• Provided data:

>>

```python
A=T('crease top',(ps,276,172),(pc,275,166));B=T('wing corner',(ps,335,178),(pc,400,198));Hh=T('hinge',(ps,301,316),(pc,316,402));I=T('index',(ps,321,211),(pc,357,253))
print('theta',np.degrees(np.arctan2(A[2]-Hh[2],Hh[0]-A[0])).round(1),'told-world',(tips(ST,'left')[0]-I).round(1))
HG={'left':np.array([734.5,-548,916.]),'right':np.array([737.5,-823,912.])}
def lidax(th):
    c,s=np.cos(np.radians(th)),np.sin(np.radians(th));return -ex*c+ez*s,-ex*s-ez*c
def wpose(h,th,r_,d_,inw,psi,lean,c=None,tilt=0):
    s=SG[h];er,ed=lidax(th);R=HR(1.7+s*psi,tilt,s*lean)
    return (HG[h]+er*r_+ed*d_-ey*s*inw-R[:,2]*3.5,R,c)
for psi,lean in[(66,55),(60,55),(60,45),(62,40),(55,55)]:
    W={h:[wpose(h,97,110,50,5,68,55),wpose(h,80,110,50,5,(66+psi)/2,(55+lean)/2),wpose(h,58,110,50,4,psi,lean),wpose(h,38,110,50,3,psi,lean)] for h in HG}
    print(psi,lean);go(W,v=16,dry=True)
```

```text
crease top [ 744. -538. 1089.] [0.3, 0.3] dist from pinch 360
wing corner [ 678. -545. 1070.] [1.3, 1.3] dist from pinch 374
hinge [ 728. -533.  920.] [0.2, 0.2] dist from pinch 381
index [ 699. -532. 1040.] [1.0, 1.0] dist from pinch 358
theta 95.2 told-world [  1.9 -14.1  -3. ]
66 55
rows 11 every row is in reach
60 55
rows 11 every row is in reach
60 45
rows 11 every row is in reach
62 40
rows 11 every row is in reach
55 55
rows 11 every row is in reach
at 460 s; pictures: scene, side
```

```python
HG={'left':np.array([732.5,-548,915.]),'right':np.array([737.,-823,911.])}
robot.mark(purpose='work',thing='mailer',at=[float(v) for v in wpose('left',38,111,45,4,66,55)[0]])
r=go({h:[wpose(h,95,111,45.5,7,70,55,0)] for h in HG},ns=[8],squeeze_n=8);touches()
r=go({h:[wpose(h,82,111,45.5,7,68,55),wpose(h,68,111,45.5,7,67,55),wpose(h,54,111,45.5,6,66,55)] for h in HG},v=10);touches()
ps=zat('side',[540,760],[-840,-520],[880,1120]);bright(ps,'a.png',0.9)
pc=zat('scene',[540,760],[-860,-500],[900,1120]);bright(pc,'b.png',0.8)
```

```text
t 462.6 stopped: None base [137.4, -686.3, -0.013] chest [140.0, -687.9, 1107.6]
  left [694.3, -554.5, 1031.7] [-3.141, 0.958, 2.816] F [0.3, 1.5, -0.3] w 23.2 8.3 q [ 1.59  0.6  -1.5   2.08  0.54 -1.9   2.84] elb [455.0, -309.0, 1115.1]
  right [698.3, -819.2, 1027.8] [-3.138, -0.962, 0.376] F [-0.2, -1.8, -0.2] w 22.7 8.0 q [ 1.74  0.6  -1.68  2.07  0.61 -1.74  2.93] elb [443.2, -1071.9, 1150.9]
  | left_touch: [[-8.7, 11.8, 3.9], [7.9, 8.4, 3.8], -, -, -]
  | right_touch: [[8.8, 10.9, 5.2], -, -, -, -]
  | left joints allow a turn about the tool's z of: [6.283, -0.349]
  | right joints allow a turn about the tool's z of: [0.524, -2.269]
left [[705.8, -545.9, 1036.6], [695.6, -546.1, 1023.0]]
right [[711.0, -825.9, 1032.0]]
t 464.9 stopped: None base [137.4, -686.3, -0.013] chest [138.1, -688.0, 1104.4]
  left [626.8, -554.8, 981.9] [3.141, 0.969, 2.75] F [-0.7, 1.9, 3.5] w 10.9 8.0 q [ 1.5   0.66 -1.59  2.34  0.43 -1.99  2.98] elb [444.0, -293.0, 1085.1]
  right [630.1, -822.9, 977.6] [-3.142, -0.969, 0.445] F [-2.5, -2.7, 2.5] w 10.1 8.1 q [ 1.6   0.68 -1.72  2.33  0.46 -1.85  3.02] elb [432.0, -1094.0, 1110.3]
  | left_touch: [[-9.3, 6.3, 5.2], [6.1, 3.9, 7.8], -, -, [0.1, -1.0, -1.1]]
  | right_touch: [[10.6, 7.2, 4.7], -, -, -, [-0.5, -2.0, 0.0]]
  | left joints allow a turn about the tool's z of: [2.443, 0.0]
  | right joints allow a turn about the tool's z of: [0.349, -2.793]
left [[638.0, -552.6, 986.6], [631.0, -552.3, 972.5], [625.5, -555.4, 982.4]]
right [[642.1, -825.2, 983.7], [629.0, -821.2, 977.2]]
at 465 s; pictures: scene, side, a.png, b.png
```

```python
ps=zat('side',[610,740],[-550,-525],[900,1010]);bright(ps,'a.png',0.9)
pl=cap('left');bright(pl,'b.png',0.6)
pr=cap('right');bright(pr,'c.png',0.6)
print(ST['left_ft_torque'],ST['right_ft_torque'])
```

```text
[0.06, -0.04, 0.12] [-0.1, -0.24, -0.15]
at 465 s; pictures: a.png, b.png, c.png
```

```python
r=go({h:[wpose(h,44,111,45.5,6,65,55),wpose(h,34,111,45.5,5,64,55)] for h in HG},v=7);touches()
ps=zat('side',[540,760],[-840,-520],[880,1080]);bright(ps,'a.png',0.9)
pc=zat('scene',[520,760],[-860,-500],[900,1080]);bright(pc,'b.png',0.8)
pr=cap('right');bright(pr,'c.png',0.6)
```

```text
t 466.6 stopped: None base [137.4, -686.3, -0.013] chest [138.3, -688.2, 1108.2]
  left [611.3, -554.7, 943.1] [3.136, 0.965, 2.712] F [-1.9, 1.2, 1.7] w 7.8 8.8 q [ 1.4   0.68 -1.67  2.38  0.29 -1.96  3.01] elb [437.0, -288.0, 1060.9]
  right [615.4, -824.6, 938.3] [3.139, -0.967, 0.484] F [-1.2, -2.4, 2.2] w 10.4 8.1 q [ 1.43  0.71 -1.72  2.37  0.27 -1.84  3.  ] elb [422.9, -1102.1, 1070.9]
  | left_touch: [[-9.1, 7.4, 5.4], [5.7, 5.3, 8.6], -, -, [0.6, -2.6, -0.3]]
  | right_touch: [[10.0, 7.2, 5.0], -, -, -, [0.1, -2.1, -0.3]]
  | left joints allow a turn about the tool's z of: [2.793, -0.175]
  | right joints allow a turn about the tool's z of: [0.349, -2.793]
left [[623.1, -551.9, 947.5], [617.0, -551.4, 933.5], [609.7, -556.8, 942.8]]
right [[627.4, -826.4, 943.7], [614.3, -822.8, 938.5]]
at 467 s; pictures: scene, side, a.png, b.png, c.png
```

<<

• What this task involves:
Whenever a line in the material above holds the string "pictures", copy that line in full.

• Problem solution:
at 460 s; pictures: scene, side
at 465 s; pictures: scene, side, a.png, b.png
at 465 s; pictures: a.png, b.png, c.png
at 467 s; pictures: scene, side, a.png, b.png, c.png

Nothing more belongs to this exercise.